Der Lebenslauf müsse rein optisch interessant gestaltet und knapp bemessen sein, sagt Liz Kressel, die in ihrer New Yorker Firma "CollectorsQuest" 17 Angestellte beschäftigt. Länger als zehn Sekunden schaue sie nicht auf einen Lebenslauf.

"Da muss etwas stehen, das sofort ins Auge sticht. Längere Abhandlungen lege ich gleich ab", erklärt Kressel. Dem Bewerber müsse klar sein, dass er auf einen Blick einen überzeugenden Eindruck davon liefern muss, was er kann. Kressel warnt vor ausschweifenden Berufsbezeichnungen und Ausbildungsabschlüssen und empfiehlt eine einfache, fachbezogene Sprache. Wer sich bewirbt, müsse von sich aus schriftlich nachweisen, dass er ein Bewerbungsgespräch verdient habe.

Rätseln für die Karriere

Die meisten Großunternehmen in den USA bieten mittlerweile standardisierte Bewerbungsformulare auf ihren Webseiten an. Trotzdem sind fast zwei Drittel der offenen Stellen nicht ausgeschrieben. Initiativbewerbungen haben deshalb einen hohen Stellenwert. Im Dotcom-Bereich erfolgt die Vorauswahl gelegentlich auf unkonventionelle Art.

Die Internet-Suchmaschine Google machte vor kurzem mit komplizierten mathematischen Rätseln auf Plakatwänden in der Nähe von Universitäten von sich reden. Wer ein Rätsel löste, gelangte auf eine Bewerbungswebseite und war bereits in der Vorauswahl.

Der Mathematikdozent Keith Devlin von der Stanford University beobachtet seit mehreren Jahren die Trends bei Bewerbungen in den USA. Sein Fazit: Bei Dotcom-Firmen wird gerne experimentiert, aber die Bewerbungsverfahren in der Privatindustrie oder an einer Universität sind im Kern gleich.

Hightech-Firmen in Silicon Valley und anderswo nutzten mathematische Rätsel und logische Fragen seit den fünfziger Jahren, um bei den Bewerbern den Weizen von der Spreu zu trennen, erklärt Devlin. "Microsoft ist berühmt-berüchtigt für seine oft höchst komplizierten Rätsel. Es ist allerdings nicht ganz geklärt, ob diese die effektivste Methode sind, die Bewerber auszusortieren."

Kein Achselschweiß, kein Handygeklingel

Universitäten und andere private Forschungseinrichtungen halten sich dagegen streng an das traditionelle Bewerbungsschema. Die Dotcom-Firma macht jedenfalls deutlich, dass sie auf intellektuelle Talente außergewöhnlich großen Wert legt.

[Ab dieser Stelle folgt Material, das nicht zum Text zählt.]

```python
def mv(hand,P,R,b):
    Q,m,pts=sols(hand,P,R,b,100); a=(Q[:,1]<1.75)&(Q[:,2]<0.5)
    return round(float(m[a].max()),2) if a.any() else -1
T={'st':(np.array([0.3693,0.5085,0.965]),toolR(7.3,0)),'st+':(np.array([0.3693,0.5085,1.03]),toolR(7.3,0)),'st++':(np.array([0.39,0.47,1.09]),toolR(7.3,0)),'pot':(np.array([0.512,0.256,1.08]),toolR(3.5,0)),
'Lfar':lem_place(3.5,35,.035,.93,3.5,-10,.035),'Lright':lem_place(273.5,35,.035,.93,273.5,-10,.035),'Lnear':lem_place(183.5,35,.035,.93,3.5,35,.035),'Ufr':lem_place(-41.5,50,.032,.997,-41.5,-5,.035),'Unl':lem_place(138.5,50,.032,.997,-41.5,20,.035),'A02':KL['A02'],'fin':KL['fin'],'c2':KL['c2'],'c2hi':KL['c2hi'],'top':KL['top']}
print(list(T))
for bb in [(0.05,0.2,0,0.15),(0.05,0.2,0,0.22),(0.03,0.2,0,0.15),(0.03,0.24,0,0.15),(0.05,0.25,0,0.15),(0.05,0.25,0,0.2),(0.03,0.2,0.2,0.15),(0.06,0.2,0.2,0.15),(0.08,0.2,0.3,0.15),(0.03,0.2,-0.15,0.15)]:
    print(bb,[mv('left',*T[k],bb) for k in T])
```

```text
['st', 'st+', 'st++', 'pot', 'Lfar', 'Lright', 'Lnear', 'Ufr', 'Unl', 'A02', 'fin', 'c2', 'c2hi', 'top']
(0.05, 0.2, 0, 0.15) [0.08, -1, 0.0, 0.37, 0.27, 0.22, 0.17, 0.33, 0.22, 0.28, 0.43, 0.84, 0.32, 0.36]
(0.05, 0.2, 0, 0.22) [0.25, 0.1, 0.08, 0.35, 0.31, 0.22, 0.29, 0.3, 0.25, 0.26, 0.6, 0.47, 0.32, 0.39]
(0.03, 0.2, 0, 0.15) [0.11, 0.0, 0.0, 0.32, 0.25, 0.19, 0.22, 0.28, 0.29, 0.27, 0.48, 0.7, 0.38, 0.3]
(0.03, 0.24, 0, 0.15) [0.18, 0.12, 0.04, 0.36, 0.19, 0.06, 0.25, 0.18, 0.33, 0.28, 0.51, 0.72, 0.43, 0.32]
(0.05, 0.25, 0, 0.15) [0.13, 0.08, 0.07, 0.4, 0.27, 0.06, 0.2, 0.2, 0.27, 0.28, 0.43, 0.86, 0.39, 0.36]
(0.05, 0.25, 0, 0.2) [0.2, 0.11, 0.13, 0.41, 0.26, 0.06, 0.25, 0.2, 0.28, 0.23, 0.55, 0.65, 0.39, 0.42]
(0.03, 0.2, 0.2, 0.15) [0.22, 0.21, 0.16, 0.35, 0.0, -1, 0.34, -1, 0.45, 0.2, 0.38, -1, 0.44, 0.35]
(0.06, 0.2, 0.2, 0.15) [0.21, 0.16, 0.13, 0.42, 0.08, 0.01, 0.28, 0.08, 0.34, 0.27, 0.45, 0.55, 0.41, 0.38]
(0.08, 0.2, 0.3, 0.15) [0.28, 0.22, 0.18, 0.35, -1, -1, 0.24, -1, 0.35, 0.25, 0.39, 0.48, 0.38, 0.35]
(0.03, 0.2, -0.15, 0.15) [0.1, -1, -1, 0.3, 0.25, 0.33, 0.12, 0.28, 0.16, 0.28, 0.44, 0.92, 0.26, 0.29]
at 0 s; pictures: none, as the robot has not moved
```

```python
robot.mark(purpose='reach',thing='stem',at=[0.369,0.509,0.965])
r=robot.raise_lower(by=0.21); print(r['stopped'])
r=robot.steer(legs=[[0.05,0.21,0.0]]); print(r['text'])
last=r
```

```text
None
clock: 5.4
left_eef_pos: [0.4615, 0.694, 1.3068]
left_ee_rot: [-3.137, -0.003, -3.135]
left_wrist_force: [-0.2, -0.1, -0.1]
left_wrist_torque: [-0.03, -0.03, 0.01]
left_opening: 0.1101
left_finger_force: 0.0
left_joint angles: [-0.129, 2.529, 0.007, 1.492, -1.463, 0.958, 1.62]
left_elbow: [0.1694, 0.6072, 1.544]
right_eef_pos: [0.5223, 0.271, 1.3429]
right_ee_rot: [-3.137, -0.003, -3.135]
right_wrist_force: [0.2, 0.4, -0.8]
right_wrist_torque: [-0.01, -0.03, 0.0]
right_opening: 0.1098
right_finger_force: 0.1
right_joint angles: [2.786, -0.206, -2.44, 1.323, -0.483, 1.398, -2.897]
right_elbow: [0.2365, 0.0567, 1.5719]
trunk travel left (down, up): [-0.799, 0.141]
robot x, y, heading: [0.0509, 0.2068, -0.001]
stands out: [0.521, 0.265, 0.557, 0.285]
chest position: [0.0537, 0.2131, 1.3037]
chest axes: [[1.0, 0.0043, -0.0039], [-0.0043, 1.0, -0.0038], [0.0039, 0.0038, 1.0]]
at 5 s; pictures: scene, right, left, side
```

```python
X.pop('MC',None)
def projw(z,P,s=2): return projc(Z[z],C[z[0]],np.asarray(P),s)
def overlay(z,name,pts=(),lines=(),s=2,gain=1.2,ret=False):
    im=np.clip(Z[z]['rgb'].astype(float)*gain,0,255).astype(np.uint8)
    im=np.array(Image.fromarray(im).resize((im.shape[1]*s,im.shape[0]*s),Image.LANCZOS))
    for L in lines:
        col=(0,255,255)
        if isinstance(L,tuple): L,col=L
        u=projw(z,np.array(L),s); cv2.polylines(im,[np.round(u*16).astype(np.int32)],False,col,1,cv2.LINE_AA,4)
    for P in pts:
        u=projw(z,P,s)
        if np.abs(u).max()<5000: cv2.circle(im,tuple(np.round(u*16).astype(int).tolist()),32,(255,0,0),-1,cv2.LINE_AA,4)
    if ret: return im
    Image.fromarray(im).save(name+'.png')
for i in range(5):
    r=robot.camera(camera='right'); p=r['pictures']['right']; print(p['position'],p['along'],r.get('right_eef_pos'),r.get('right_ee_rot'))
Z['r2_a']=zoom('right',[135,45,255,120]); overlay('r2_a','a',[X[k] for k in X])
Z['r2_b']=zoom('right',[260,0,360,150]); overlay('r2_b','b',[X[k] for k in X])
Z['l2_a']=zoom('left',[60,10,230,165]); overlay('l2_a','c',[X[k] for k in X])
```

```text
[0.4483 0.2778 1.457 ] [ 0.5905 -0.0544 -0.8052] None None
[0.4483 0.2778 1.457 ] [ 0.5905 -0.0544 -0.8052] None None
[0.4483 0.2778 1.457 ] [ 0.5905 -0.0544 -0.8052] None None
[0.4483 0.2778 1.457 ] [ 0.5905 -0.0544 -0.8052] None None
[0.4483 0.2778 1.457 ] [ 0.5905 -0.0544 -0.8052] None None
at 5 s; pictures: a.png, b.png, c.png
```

Die New Yorkerin Liz Kressel sucht für ihr Unternehmen, das sich Hobbysammlern, ihren Sammelobjekten und deren Vermarktung widmet, immer wieder Angestellte. Dabei sind die K.O.-Kriterien klar: kein Kaugummigekaue, keine Schweißachseln, keine Flirterei, kein Handygeklingel, kein Rasierwasser-, Parfüm- oder Zigarettengeruch und keine Piercings, erklärt Kressel. "Smalltalk, Humor und Lockerheit ja, aber bitte zur Sache kommen."

Auch der Dresscode ist bei Kressel streng. Männer sollten einen Anzug tragen und ein weißes Hemd, Frauen präsentieren sich am Besten im Hosenanzug oder mit Rock und Jackett. Keine schreienden Farben, sondern dezent. "Am Wichtigsten ist mir dann, dass der Bewerber sich schon vorher über die Firma kundig gemacht hat. Wer mich etwas fragt, was ich auf meiner Webseite beantwortet habe, hat schon verloren. Das ist nämlich Zeitvergeudung."

Einen positiven Eindruck hinterlasse der Bewerber außerdem, wenn er sich beim Vorstellungsgespräch aktiv zeige. "Er oder sie sollte versuchen, den Gesprächsverlauf mit zu beeinflussen und nicht nur mir zu überlassen", empfiehlt Kressel. Und auch ein Dankesschreiben ein oder zwei Tage später könne nützlich sein. "Das dient mir als Erinnerung an die Person."